Among the books I have been reading on early modern commerce is Vermeer's Hat: The Seventeenth Century and the Dawn of the Global World. The hat in question is that worn by the gentleman in the painting The Officer and the Laughing Girl, now in the Frick in New York. The author of Vermeer's Hat, Timothy Brook, traces the head covering to beaver trapping in North America. Indeed, the details in Vermeer's paintings allow Brook to describe the beginnings of what we would recognize as "bourgeois life" in Holland (and the West generally).
Alongside these changes, of course, traditional life went on (and still goes on) its course, as can be seen by The Milkmaid (on loan from the Rijksmuseum in Amsterdam), currently on view at the Metropolitan Museum of Art. It is part of a small exhibit on Vermeer, the kind that doesn't overwhelm you. The Milkmaid, we learn, is not a one-of-a-kind work. Vermeer was relying on a long tradition of milkmaids in art, as can be seen in the examples here.

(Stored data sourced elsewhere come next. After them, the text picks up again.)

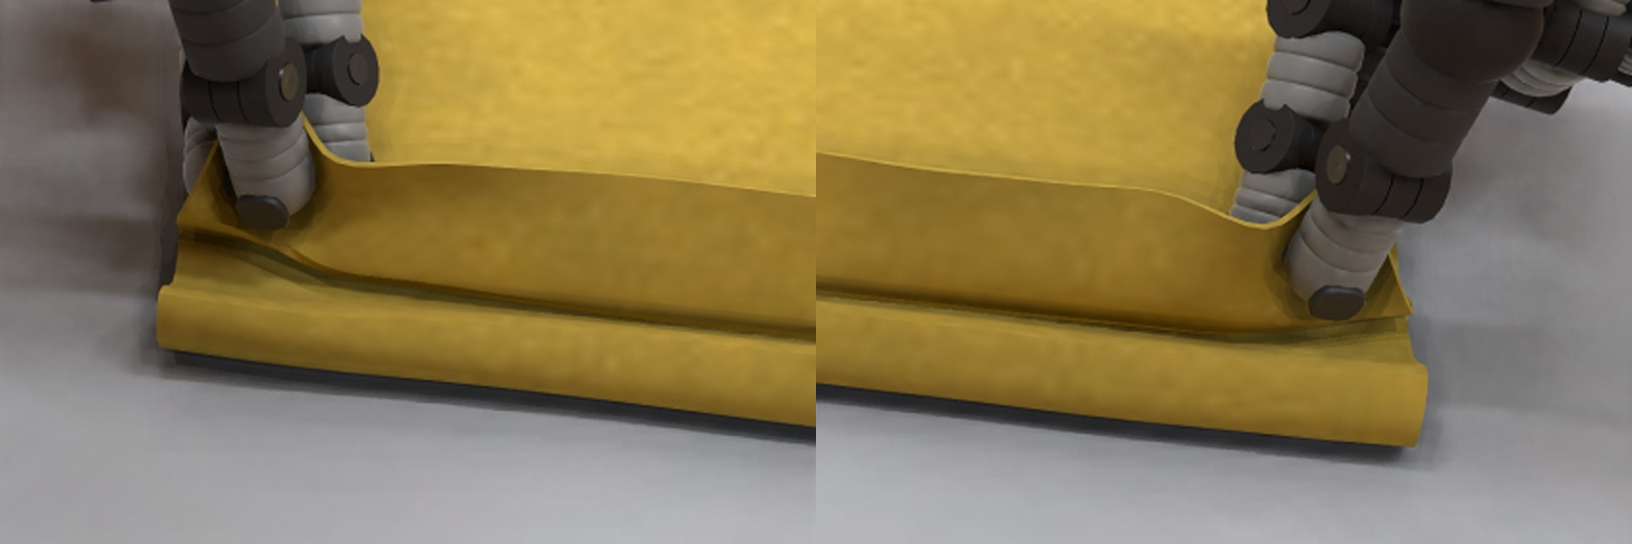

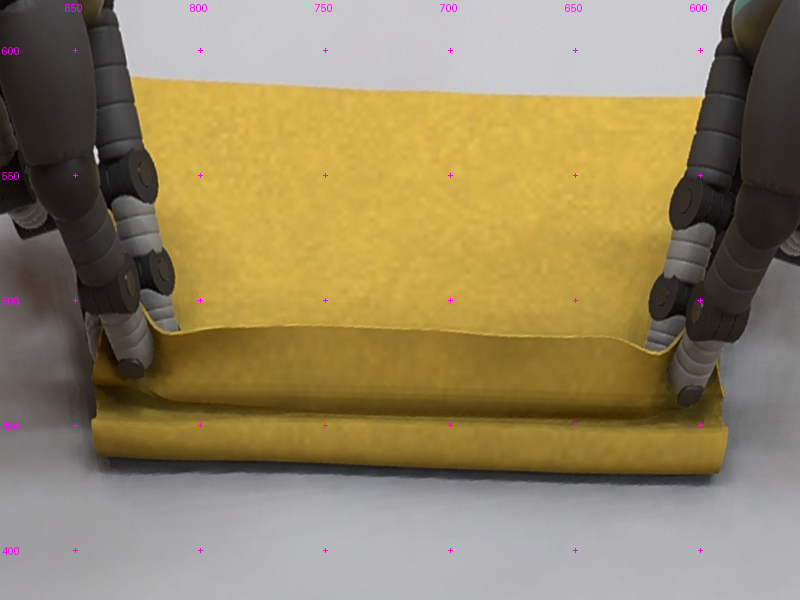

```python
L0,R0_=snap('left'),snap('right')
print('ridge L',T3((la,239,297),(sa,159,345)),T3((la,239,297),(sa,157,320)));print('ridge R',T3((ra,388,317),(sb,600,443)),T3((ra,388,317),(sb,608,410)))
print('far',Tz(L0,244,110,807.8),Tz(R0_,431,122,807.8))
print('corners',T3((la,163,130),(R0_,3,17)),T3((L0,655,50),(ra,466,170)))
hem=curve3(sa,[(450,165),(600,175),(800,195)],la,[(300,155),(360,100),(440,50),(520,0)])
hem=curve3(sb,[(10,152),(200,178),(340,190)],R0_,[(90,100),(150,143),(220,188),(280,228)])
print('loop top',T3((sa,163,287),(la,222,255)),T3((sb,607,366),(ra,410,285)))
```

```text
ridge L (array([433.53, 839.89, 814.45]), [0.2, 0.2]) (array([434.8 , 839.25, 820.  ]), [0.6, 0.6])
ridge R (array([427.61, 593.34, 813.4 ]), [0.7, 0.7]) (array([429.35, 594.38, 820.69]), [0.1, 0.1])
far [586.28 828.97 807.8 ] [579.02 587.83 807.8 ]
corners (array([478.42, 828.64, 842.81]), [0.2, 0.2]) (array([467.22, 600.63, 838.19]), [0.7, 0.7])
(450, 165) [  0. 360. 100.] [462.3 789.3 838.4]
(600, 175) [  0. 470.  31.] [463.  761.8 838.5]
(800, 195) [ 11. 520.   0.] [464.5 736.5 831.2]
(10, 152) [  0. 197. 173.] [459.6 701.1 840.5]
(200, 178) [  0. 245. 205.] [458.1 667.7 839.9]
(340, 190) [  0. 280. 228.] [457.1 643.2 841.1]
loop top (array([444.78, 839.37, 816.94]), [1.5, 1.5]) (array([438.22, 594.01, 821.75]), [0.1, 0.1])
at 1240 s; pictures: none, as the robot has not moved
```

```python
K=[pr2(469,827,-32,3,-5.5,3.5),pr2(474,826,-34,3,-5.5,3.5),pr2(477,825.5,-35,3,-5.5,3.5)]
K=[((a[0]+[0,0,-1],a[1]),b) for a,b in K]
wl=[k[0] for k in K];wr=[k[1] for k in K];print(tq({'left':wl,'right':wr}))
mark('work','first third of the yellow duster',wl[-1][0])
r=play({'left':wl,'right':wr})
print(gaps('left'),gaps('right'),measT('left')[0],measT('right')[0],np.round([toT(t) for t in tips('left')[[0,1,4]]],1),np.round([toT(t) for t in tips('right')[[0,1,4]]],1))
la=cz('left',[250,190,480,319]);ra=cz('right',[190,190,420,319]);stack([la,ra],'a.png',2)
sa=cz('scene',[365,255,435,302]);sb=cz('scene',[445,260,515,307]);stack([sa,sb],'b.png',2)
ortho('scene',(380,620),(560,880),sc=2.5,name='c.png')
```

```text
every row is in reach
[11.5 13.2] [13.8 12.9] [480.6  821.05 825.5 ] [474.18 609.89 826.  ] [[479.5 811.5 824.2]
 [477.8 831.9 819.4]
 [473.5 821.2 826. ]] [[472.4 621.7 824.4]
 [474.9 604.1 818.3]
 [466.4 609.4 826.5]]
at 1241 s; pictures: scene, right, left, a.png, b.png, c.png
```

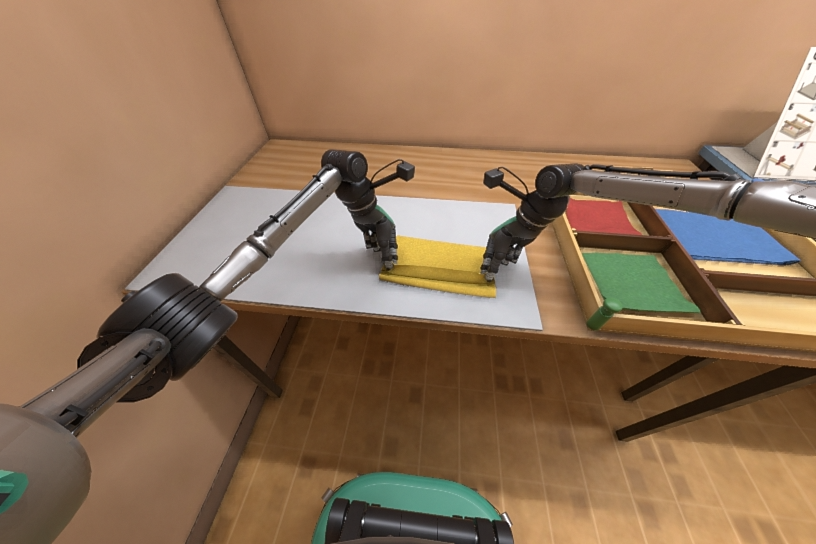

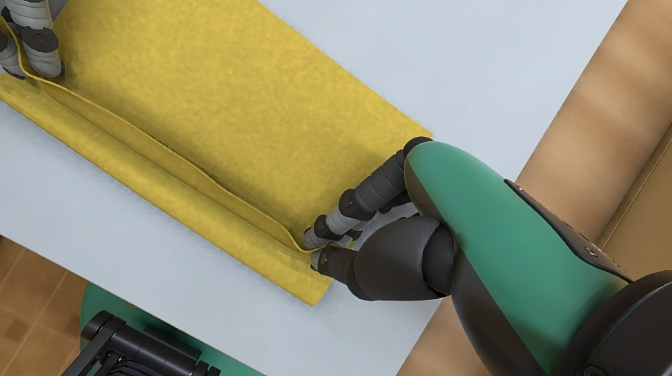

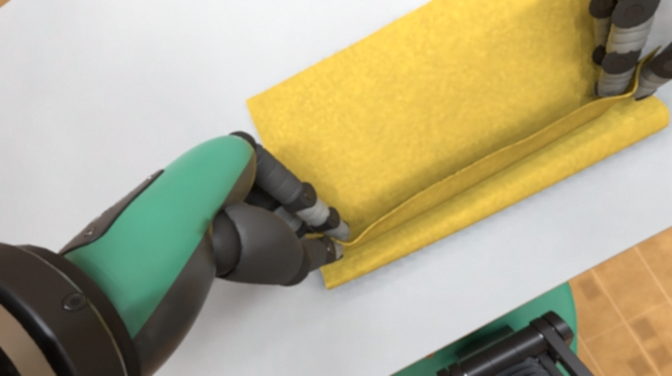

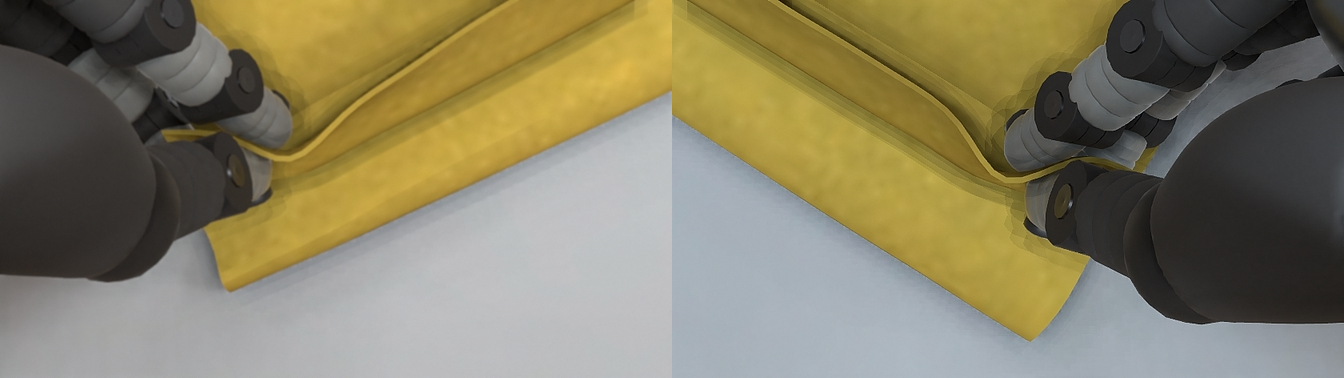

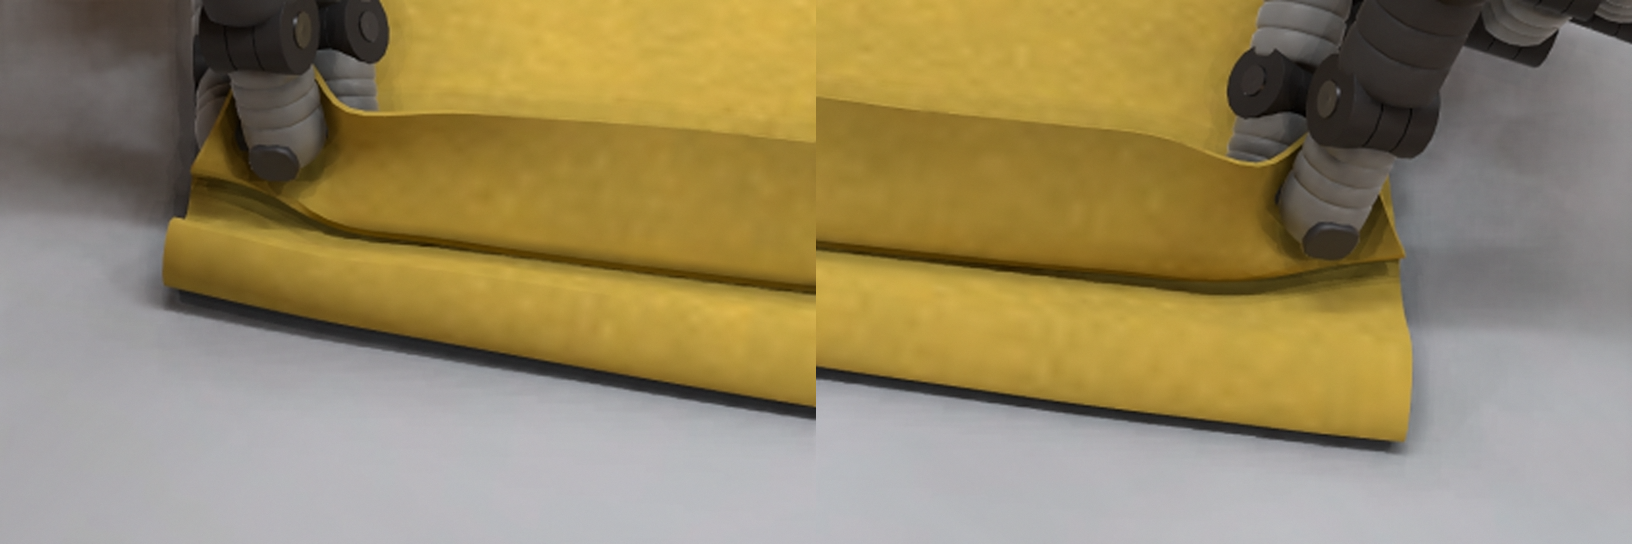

At the same time, even The Milkmaid, with its seemingly traditional subject, alerts us to a small sign of the changes introduced into Dutch households by world commerce. Alongside the foot warmer at the bottom right in The Milkmaid is a row of "Delft tiles." (Click painting to enlarge.) Brook mentions that in the decade of the 1650s Chinese porcelains began to take their place in Dutch art and life. Dutch potters, however, unable to match Chinese blue-and-white, made passable imitations, at the low end of which were blue-and-white wall tiles. In the process, they created a kind of folk art through what Brook calls (quoting Anthony Bailey) "long-distance plagiarism."